Aytuğ Türkkan'ın köşe yazısı...
Bazı zaman tepkilerin geleceğini bilerek yazılar kaleme alırız. Ben şahsen bundan çekinen bir gazeteci değilim, ‘halk yararı’na doğru bildiğimi söyler yazarım.. Bundan zarar gören zümreler de kızar, hatta “satılmış” diyerek hakaret da eder!.
Satılık kalem yok mu? Elbette çok, ama Allaha şükür kendimi bu kategoriye hiçbir zaman koymadım, sektörden de tüm arkadaşlar ve paydaşlar durumun böyle olduğunu bilir! Durumumuz belli, alnımız açıktır!
Gelelim konumuza.. Çok uzun süre eski yayın kuruluşumda üretici ile iç içe programlar yaptım. Üreticinin ruh halini, çalışma şartlarını çok iyi biliyorum.. Ama bu halk yararına olan bir gerçeği değiştirmez!
Zira bu ülkede en büyük sorun üreticinin tanımıyla alakalıdır, ardından üretime verilen teşviklerle! Yani gerçek anlamda üreticilik yapan zaten bir elin parmak sayısını geçmiyor. Bu yazıların konusu da onlar değildir ama genelde de en önde onlar tepki gösterir. Çünkü gerçek anlamda sadece onlar için ekmek aslanın ağzındadır. Dediğim gibi neredeyse isim isim bu insanları tanıyorum ama yukarıda yazdığım gibi bu benim halk yararına gördüğüm gerçekleri yazmama, söylememe engel değildir.
Gelelim asıl meseleye; yani bu ülkede kasap ve hayvan üreticisi hep kavga eder ama günün sonunda ikisi de kazanır, kaybeden her zaman halk olur!
Artık bunun değişmesi gerekir. Bunun için de yapılması gereken belli başlı işler var. Bunlar nedir?

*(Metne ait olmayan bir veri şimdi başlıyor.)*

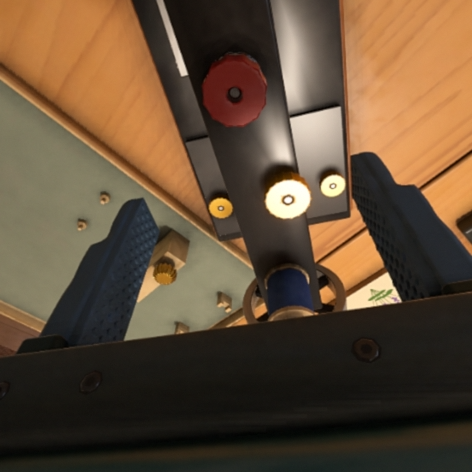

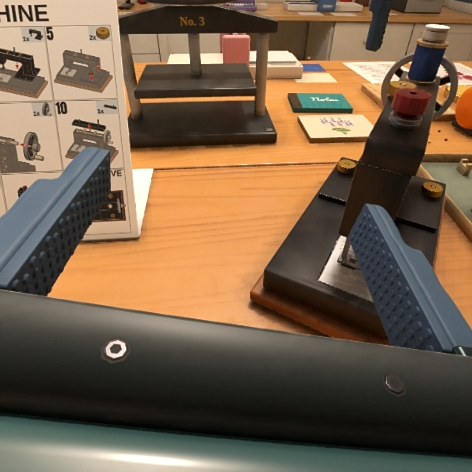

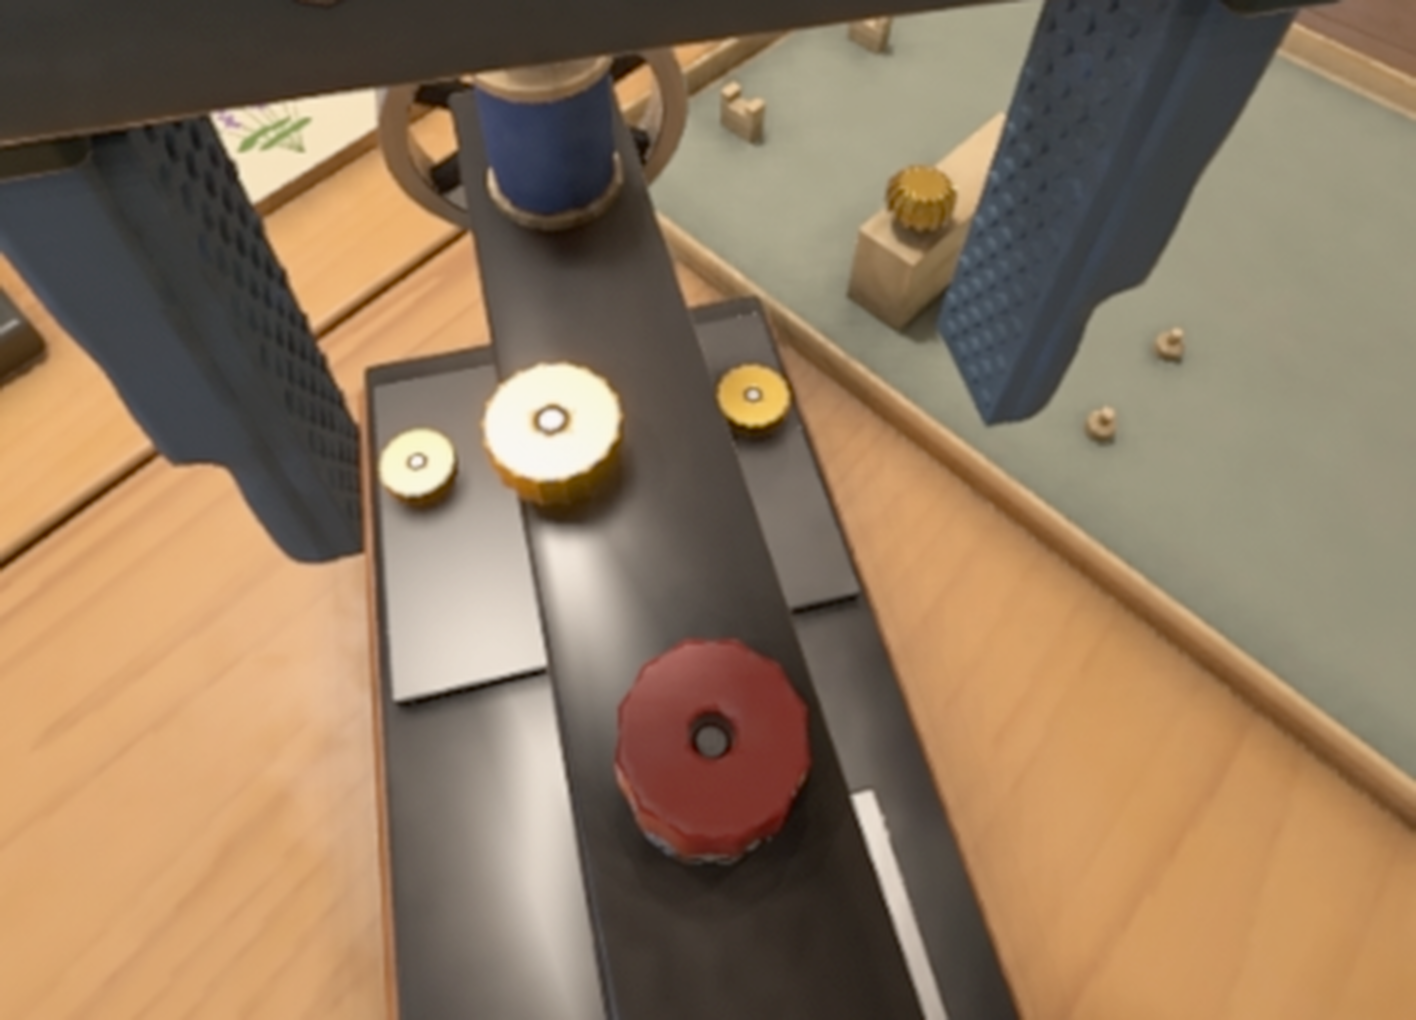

Öncelikle bu ülkede et ithaline izin verilmelidir. Çünkü zaten bu ülkede et ithal ediliyor ama tek bir farkla; kaçak yollardan. Bunu asker de, polis de, hükümet de, üretici de, kasap da bilir.. Öncelikle bu sağlıksız koşullarda kaçak olarak Güney’den giren etin önüne geçilmelidir. Burada belli başlı karteller oluşmuş durumda. Bunun önüne geçmek şart ve sonrasında da kontrollü bir şekilde et ithaline izin verilmeli. Çünkü bu ülkede üretilen hayvan yeterli değildir. Bu yapıldığı zaman fiyat kendiliğinden düşecektir. Yine yerli bir kuzu almak isteyen 700 – 800 TL ödeyecektir belki ama ithal eti de 400-500 TL’ye daha düşük gelirli gruplar alabilecektir.
Ayrıca burada çok sıkı bir denetim şarttır. Bugün yapılmayan bu denetim mutlaka yapılmalıdır.
7 çeşit hayvan eti kasaplara giriyor ama reyonda 2-3 çeşit satılıyor. Ucuz et pahalı olanla karıştırılıp halka yediriliyor. Bunu yine hükümet de, ilgili bakan da, kasap da, üretici de biliyor. Ama kimse kılını kıpırdatmıyor.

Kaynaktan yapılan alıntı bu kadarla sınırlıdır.